Contrasting Perspectives
- Citigroup Report:
- Skepticism on Employment Growth: Citigroup’s report suggested that even with a 7% GDP growth rate, India might struggle to create sufficient employment opportunities due to its demographic dividend.
- Unemployment and Job Quality: The report highlighted issues around the quality of jobs and possible underemployment, noting that agriculture, which accounts for 46% of all employment, contributes less than 20% of GDP.
- Labour Ministry’s Rebuttal:
- Positive Employment Data: The Ministry of Labour and Employment refuted Citigroup’s claims, citing comprehensive employment data from the PLFS and RBI’s KLEMS.
- Employment Opportunities: The Ministry pointed out that more than 8 crore employment opportunities were created between 2017-18 and 2021-22, averaging over 2 crore jobs per year.
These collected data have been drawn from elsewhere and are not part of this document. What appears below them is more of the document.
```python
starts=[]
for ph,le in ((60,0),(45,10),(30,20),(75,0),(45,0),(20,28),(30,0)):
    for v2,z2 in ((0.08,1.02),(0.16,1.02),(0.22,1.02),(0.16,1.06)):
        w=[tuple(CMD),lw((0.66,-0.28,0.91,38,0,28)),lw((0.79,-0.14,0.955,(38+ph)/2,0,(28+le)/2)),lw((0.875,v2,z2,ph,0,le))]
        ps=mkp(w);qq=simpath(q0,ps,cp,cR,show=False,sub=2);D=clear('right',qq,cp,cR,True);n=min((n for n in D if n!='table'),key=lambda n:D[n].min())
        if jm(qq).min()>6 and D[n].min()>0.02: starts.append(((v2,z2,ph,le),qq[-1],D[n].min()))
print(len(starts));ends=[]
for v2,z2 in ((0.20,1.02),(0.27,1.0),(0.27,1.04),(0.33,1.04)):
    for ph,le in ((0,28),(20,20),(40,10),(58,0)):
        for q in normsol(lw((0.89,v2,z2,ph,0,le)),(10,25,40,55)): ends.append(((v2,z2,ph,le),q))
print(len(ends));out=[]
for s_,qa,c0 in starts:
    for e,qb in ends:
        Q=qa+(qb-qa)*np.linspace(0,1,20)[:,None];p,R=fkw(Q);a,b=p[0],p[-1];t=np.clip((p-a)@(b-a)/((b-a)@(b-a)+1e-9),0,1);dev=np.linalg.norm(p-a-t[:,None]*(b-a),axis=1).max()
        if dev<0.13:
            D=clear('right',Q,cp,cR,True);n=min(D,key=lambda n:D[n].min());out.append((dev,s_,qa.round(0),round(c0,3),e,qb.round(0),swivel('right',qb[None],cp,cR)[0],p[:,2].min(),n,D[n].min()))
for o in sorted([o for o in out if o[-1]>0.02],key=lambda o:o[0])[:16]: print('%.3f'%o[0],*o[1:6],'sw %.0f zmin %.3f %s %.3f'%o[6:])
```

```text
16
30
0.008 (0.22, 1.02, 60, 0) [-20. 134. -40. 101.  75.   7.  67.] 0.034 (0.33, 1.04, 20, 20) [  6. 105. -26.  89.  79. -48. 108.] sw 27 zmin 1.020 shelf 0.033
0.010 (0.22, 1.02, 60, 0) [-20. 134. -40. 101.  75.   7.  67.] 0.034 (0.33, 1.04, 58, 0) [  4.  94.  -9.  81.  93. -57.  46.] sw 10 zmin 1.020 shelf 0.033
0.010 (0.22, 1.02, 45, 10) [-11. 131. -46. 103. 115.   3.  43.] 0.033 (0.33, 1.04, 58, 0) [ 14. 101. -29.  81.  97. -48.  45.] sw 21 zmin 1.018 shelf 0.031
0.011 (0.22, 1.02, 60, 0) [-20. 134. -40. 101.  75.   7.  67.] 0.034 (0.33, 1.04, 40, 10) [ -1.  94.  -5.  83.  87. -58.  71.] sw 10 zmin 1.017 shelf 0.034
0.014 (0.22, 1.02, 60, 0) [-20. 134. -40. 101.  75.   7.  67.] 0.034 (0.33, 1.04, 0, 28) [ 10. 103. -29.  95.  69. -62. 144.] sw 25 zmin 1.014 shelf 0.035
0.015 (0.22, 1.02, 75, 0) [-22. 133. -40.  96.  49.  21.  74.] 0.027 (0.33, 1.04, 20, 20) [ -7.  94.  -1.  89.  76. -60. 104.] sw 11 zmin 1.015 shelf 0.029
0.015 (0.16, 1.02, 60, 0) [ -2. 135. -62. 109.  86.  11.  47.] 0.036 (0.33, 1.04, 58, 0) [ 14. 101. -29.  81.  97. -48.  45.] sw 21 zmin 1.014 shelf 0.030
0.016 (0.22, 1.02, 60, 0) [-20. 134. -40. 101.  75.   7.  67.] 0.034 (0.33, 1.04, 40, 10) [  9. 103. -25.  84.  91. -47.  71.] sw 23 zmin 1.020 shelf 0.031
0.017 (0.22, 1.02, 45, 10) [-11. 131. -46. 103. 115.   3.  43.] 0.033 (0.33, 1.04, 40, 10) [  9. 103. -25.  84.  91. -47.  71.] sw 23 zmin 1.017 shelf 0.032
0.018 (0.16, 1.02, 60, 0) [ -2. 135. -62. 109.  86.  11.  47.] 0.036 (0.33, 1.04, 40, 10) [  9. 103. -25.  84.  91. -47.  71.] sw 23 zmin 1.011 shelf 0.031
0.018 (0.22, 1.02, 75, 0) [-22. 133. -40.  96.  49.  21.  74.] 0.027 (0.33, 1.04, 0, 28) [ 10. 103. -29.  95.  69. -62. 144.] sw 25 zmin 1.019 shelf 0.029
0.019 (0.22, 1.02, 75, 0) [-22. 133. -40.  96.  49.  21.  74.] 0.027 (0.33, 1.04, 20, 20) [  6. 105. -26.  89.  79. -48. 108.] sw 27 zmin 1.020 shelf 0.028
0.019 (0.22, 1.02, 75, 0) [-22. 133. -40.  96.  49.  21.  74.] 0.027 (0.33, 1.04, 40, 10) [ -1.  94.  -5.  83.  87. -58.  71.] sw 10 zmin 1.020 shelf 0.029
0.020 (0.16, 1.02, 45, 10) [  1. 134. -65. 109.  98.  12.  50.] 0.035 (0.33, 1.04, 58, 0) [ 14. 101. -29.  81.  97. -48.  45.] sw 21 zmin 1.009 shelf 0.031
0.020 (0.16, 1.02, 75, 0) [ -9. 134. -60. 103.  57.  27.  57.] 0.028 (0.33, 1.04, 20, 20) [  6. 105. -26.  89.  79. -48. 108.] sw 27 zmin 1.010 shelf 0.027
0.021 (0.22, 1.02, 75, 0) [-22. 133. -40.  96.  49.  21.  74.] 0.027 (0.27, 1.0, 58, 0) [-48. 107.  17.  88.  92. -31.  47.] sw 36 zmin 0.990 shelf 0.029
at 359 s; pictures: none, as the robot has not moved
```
- EPFO Subscribers: Additionally, over 6.2 crore net subscribers joined the Employees’ Provident Fund Organisation (EPFO) from September 2017 to March 2024.
Implications and Observations
- Growth Amid Challenges: Despite macroeconomic challenges, including the impact of demonetization, GST rollout, and the COVID-19 pandemic, the data suggests significant employment growth.
- Sectoral Contributions: The agriculture, manufacturing, and services sectors have contributed differently to employment and GDP, highlighting structural issues in job creation and economic contributions.
- Formalization of Economy: The rise in formalization has led to robust tax collections but has implications for the informal sector’s employment generation capabilities.